Friday, April 13, 2012

Dear Diary #1: Constructive Criticism

An entry from my diary circa 1997 expresses the well known trauma of receiving criticism on a piece of writing we believe has been misunderstood. We were told to write descriptive paragraphs for our Grade 7 Language class and my teacher had some suggestions that did not go over well:

Saturday, January 11th, 1997

Diary,

Something terrible happened to me when I went to school the other day. You see, I had to write a descriptive paragraph about anything for a school assignment. I wrote about rain. I love rain.
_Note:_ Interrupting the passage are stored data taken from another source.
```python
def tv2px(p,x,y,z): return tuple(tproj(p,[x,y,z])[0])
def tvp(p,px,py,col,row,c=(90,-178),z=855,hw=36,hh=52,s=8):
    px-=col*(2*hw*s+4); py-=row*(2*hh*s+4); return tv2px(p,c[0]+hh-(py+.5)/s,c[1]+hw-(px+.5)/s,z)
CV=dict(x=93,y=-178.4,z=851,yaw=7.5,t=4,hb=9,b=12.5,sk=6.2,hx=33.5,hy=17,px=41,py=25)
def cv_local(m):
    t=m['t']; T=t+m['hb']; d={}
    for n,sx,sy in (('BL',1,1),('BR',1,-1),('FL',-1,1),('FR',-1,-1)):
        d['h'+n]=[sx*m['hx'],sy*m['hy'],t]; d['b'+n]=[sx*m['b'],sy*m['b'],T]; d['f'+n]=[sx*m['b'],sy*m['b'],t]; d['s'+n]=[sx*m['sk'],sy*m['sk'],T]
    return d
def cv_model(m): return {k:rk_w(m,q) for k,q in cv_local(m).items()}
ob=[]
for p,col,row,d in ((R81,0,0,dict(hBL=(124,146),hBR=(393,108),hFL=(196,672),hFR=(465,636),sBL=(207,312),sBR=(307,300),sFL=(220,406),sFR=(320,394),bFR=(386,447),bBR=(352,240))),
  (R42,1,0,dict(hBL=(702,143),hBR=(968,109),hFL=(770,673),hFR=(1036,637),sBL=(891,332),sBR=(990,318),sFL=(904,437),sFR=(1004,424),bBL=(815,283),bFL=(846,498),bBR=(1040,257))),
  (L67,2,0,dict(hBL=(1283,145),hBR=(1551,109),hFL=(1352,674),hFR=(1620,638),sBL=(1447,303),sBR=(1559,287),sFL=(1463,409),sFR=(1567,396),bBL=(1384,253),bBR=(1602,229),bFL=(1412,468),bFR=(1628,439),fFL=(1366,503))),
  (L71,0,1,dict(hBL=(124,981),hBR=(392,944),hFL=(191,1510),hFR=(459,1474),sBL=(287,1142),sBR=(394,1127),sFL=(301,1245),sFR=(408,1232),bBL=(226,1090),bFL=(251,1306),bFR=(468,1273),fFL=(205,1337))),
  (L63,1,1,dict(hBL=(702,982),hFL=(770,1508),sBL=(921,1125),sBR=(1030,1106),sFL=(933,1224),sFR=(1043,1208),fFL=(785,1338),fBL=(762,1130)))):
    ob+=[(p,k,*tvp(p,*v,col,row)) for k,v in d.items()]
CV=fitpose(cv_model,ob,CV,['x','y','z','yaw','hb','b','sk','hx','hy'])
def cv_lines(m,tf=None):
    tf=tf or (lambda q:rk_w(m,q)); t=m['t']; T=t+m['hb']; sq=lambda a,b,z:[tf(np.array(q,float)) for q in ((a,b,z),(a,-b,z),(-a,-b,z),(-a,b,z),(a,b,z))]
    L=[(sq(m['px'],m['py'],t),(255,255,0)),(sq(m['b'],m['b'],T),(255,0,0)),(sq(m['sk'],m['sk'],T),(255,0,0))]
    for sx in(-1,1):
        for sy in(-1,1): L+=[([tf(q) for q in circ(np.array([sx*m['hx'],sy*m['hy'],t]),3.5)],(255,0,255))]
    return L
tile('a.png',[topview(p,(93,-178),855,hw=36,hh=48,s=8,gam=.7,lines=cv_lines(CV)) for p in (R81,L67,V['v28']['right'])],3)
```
I wrote a verse where it goes like this --

the rain peletted
down to the bold
concrete and it washed
over me, it enchanted me.

I admit it certainly isn't my best, but my teacher put question marks where I wrote "bold concrete" and "enchanted me," and she corrected my spelling for pelleted. She changed it to pelted. I understand she did it for my own good, but concrete is bold! People walk, tramp, and jump on it, ride, run and skid across it, and it still remains. So wouldn't the concrete be brave, bold, then? I know it is.

I was really angry when she put a question mark next to enchanted me. Has she ever felt the rain? Has she ever really felt it? Has she heard it whisper secrets to her, laugh and sing to her? No. No, she hasn't. Everyone tries to escape the rain. They run from it. They hurry and shut their doors on it. But don't they know the rain is there to cheer them up? To sing and to laugh with them? To share secrets and tell stories to them? Do they know? NO! That is why the rain enchants me. That is why.

Why did she change peletted to pelted? I like peletted. Peletted is like -- rushing, hurrying, zooming, rapidly! Pelted is like sharp, hard, unforgiving. Doesn't she understand? I guess not.


Diagnosis: an acute case of hypersensitivity and resistance to criticism. But also a very firm sense of creative vision and JUSTICE.